Massive Austritte Schweizer kehren der Kirche in Rekordzahl den Rücken

sp, sda

19.11.2020 - 12:12

Im vergangenen Jahr sind in der Schweiz so viele Menschen aus der Kirche ausgetreten wie nie zuvor. (Symbolbild)
Im vergangenen Jahr sind in der Schweiz so viele Menschen aus der Kirche ausgetreten wie nie zuvor. (Symbolbild)
sda

Ein Eintritt auf 34 Austritte: Die katholische Kirche verliert massiv Mitglieder. Die erneuten Rekordaustritte werden auf verlorenes Vertrauen und gesellschaftlichen Wandel zurückgeführt.

Noch nie sind so viele Menschen aus der katholischen Kirche ausgetreten wie im vergangenen Jahr. 31'772 Personen verliessen die katholische Kirche 2019, wie die Kirchenstatistik des Schweizerischen Pastoralsoziologischen Instituts (SPI) in St. Gallen zeigt.

Die Zahl der Kirchenaustritte stieg damit um rund ein Viertel – 2018 waren 25'366 Austritte verzeichnet worden, wie das SPI am Donnerstag mitteilte. Und auch das war bereits ein Anstieg um rund ein Viertel gewesen. Die Austrittsrate betrug im vergangenen Jahr über die Gesamtschweiz berechnet durchschnittlich 1,1 Prozent.

Auffällig sind die kantonalen Unterschiede. So verzeichnen die Kantone Genf, Wallis, Neuenburg und Waadt praktisch keine Austritte.
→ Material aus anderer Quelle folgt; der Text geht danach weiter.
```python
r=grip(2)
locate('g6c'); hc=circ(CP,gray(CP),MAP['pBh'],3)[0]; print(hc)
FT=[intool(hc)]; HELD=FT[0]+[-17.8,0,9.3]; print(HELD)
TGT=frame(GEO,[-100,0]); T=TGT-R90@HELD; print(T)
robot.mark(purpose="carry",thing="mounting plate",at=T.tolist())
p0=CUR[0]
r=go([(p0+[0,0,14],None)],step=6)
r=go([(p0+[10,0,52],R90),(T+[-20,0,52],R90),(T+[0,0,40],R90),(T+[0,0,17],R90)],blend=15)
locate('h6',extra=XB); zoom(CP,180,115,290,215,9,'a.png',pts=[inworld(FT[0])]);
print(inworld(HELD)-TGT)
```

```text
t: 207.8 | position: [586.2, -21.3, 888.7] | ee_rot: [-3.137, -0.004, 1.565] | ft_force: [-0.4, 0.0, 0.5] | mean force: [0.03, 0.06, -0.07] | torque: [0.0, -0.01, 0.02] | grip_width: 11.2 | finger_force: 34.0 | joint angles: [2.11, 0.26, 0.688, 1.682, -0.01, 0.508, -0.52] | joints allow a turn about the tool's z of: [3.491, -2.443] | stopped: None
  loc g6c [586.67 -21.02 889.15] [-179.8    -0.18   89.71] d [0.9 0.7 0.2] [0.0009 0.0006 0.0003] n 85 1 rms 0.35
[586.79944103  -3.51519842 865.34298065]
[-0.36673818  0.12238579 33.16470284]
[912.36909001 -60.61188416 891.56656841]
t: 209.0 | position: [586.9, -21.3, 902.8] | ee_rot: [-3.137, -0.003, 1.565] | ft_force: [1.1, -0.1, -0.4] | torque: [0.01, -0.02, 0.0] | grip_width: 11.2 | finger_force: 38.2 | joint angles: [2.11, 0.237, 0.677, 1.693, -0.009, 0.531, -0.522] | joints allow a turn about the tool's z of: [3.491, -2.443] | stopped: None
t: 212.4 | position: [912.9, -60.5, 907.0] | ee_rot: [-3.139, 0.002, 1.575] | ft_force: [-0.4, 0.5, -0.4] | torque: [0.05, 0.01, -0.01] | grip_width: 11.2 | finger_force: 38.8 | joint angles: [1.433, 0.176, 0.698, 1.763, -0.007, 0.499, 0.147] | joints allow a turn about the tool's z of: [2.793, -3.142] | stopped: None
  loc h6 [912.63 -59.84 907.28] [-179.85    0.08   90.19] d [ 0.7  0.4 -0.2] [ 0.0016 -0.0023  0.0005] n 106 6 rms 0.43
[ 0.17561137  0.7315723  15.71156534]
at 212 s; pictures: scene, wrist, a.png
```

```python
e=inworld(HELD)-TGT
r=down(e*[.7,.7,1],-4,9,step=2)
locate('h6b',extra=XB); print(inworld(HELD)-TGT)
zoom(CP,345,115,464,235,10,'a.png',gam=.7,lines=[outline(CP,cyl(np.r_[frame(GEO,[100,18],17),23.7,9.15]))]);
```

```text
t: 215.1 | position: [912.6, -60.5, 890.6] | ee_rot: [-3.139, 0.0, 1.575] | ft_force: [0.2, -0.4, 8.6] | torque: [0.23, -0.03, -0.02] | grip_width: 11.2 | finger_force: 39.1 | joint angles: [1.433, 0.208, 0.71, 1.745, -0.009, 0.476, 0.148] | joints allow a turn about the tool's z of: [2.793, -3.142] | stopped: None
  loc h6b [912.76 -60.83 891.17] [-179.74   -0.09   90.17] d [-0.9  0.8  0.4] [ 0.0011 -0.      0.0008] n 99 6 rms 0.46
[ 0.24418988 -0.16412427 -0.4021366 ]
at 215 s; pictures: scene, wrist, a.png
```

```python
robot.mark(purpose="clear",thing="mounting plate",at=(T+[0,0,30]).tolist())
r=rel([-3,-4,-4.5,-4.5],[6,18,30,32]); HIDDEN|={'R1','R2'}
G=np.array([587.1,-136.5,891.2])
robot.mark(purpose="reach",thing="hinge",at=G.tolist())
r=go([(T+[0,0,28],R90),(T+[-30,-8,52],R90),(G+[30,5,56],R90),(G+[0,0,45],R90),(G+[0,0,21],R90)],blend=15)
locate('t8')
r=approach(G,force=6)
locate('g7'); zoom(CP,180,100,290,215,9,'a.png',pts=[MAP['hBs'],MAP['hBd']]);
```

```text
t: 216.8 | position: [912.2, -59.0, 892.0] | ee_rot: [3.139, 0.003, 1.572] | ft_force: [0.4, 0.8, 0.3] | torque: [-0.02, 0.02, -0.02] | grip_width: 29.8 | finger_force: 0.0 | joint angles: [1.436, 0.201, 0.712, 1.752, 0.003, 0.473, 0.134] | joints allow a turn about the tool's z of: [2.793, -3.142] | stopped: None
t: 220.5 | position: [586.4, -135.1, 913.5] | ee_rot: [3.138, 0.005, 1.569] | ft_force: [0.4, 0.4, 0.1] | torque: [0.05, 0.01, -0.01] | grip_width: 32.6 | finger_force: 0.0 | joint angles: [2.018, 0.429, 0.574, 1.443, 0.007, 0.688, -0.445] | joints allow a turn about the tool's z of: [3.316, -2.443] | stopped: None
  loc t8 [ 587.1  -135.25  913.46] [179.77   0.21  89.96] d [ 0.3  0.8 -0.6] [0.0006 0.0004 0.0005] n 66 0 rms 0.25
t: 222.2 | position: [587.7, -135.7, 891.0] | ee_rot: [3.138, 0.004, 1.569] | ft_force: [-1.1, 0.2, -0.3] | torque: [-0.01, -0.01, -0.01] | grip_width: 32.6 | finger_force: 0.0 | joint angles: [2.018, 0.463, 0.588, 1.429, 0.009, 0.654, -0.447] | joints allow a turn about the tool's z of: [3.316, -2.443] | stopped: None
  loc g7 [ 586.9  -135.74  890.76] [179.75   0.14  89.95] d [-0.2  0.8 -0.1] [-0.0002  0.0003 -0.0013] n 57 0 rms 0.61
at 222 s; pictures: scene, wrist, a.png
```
Dies lasse sich durch die unterschiedlichen Kirchensteuersysteme erklären, schreibt das SPI. In den genannten Kantonen der Westschweiz entfalle das Motiv des Kirchenaustrittes, um Steuern zu sparen.

In der Schweiz steht, kantonal betrachtet, der Kanton Basel-Stadt an der Spitze mit einer Austrittsquote von 4,9 Prozent, gefolgt von den Aargau (2,2 Prozent) und Solothurn (2,1 Prozent). Am anderen Ende der Skala stehen mit den Kantonen Appenzell-Innerrhoden (0,5 Prozent), Jura (0,8 Prozent) und Uri (0,9 Prozent) katholisch geprägte Landkantone.

Ein Eintritt auf 34 Austritte

In demselben Zeitraum sind 885 Personen in die katholische Kirche eingetreten. Auf 34 Austritte kommt also ein Eintritt. Etwa die Hälfte der Ausgetretenen sind ledig, dahinter folgen verheiratete Personen (rund 35 Prozent) , rund zehn Prozent sind geschieden. Männer verlassen die Kirche etwas häufiger als Frauen.

Die meisten Austritte erfolgen im Alter zwischen 31 und 50 Jahren, dahinter folgt die Alterskategorie 16 bis 30 Jahre. Auffällig ist aber der deutlich zunehmende Anteil bei den 51- bis 65-Jährigen. Zwar erkläre das steigende Durchschnittsalter in der Schweiz einen Teil dieses Trends, schreibt das SPI. Der Anstieg sei dennoch bemerkenswert: Im Jahr 2011 waren noch 16 Prozent aller Ausgetretenen in diesem Alterssegment, im vergangenen Jahr waren es bereits knapp ein Viertel (24 Prozent).

Verlorenes Vertrauen

Als Grund für die starke Zunahme der Austritte nennt das SPI die Aufdeckung von Missbrauchsskandalen in der katholischen Kirche in den vergangenen Jahren. Diese habe das Vertrauen in die Kirche erschüttert. Aber auch die öffentlichen Debatten um die Sexualmoral der Kirche, um den Zugang wiederverheirateter Geschiedener zum Empfang der heiligen Kommunion oder um die Stellung der Frau innerhalb der Kirche führte zu stark steigenden Zahlen.

Das SPI weist aber darauf hin, dass nicht alle Probleme der katholischen Kirche «hausgemacht» seien, sondern derzeit ein grundsätzlicher Wandel der kirchlichen Zugehörigkeit stattfinde. Das zeige der Vergleich mit der evangelisch-reformierten Kirche. Das Bild dort ähnle dem der katholischen Kirche.

Im Jahr 2019 sind demnach 26’198 Menschen aus der evangelisch-reformierten Kirche ausgetreten. Gegenüber dem Jahr 2018 erlebte die evangelisch-reformierte Kirche eine Zunahme der Austritte um 18 Prozent.